Cette curieuse diatribe, éternel cri de l’art contre la nature ignorante, trop violente sans doute pour être prise à la lettre, est cependant d’une grande valeur historique. Le poëte nous apprend quels étaient les auteurs des chants qui couraient dans la foule, et quel était le genre de leurs compositions au sixième siècle.
Il les divise en kler, ou écoliers-poëtes, en chanteurs ambulants, et en mendiants ; il leur attribue des chansons héroïques et historiques; des chansons de fêtes et d’amour, composées sans goût, sans art, sans critique, et dans des formes nouvelles ; les unes sur des événements du temps, ou sur des personnes vivantes, les autres adressées aux femmes et aux jeunes filles, une assemblée d’évêques tenue à Vannes, en l’année 465, défendait aux prêtres armoricains, aux diacres et aux sous-diacres, d’assister aux réunions profanes où l’on entendait ces chants érotiques, et comme s’ils eussent redouté, jusque dans le sanctuaire, l’invasion de la musique profane, ou comme si elle y était déjà entrée, ils prescrivaient au clergé d’Armorique d’avoir une manière de chanter uniforme.

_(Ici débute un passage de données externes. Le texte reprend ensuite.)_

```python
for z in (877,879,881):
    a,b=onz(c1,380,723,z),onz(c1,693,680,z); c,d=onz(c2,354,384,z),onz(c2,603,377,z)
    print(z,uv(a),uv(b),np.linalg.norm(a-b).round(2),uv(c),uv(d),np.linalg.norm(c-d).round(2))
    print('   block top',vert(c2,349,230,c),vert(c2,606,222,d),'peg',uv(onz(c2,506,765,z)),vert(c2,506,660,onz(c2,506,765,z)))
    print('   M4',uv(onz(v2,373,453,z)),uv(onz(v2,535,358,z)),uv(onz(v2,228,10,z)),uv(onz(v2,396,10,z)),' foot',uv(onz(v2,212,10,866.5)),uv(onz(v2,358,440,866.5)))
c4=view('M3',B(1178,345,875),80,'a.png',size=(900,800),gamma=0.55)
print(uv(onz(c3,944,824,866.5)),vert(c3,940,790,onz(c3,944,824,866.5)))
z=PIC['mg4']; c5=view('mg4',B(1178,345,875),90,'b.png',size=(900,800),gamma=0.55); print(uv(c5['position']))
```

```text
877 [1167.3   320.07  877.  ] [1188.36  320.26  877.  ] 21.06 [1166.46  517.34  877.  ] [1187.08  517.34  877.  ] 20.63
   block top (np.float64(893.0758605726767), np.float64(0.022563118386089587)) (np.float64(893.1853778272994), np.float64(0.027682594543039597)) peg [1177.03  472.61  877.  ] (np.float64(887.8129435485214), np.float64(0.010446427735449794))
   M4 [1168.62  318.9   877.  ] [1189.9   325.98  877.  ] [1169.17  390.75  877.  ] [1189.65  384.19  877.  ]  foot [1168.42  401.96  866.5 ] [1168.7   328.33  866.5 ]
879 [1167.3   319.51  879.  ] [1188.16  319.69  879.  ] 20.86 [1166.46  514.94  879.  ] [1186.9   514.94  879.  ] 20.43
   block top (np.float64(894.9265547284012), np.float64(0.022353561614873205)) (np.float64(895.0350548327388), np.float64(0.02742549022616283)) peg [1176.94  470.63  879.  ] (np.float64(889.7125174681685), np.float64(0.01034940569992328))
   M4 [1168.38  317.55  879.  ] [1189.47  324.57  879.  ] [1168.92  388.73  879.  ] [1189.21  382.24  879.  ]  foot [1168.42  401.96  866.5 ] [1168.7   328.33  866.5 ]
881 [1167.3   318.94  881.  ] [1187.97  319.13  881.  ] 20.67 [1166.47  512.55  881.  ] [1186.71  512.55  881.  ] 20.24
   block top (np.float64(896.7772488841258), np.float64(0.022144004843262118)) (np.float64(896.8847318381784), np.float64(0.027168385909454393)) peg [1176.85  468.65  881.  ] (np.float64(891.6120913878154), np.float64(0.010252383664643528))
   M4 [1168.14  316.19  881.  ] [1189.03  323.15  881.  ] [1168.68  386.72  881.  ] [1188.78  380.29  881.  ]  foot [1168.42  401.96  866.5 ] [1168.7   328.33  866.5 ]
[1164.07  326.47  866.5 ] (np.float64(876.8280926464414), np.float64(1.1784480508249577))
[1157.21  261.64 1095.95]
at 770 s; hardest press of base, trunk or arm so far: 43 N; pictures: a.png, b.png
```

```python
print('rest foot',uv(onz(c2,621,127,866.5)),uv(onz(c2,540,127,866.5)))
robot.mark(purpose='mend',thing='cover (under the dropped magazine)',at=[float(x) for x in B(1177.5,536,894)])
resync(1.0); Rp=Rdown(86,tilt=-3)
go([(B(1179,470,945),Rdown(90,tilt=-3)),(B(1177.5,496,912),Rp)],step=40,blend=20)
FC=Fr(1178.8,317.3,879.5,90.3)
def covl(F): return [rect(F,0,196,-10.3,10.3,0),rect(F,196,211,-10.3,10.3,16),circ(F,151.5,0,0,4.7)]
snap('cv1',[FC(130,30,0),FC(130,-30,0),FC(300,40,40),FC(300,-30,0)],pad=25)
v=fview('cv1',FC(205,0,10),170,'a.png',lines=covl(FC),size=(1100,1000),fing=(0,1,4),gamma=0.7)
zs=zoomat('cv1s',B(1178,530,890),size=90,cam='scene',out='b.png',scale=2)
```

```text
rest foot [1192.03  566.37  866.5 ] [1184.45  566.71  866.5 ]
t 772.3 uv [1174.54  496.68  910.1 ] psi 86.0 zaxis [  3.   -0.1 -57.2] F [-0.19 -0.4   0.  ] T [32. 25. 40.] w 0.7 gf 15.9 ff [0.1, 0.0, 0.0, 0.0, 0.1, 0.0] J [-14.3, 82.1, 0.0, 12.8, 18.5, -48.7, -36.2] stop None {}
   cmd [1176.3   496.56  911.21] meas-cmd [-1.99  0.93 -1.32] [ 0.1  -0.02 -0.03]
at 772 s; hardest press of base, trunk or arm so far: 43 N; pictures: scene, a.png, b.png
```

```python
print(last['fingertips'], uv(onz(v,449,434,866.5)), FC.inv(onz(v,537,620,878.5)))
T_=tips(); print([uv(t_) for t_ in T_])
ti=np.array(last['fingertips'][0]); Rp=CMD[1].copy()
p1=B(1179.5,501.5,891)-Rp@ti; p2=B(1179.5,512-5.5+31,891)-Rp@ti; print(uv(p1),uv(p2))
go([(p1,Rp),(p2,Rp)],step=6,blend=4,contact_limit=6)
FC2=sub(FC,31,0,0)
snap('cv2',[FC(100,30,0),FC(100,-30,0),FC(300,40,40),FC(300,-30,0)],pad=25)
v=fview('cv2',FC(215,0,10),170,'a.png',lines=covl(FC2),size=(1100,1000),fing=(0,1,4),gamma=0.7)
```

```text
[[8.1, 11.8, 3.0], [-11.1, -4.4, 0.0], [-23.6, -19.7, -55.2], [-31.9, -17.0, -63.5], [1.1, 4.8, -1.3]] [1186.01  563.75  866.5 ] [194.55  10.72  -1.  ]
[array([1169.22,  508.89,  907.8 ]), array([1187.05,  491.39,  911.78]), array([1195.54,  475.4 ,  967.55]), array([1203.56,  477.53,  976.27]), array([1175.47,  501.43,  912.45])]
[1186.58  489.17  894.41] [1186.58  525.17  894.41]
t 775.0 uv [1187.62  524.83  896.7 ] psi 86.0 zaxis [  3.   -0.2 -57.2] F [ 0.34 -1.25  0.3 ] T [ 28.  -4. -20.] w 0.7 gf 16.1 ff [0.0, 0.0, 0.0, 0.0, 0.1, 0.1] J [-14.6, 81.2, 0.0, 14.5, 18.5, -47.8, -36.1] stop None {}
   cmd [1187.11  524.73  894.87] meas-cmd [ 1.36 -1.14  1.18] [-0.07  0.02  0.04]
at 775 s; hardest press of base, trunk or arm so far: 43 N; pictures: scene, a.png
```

Gildas, en s’élevant contre les prêtres qui prennent plaisir à écouter les vociférations de ces poëtes populaires, colporteurs de fables et de bruits ridicules, plutôt que de venir entendre, de la bouche des enfants du Christ, de suaves et saintes mélodies, non-seulement confirme l’autorité de Taliésin, lorsque le barde appelle les ménestrels des conteurs de nouvelles, mais encore nous révèle dans la poésie armoricaine du sixième siècle un troisième genre, non plus l’œuvre des bardes ou des ménestrels profanes, mais des poëtes ecclésiastiques.
Ace dernier genre appartenaient ces hymnes que chantaient sous leurs voiles, dans la traversée, les exilés de l’île de Bretagne en Armorique ; les poèmes religieux de saint Sulio ; les cantiques que la mère de saint Hervé enseignait à son fils, comme ceux qu’il composa lui-même et qui le firent choisir pour patron par les poëtes de son pays ; et enfin, ces légendes rimées, en l’honneur des saints, que répétait le peuple dans les cathédrales peu d’années après leur mort.
Les Bretons armoricains avaient donc, au sixième siècle, une littérature contenant trois genres très-distincts de poésie populaire, à savoir : des chants mythologiques, héroïques et historiques ; des chants de fêtes et d’amour ; des chants religieux et des vies de saints rimées.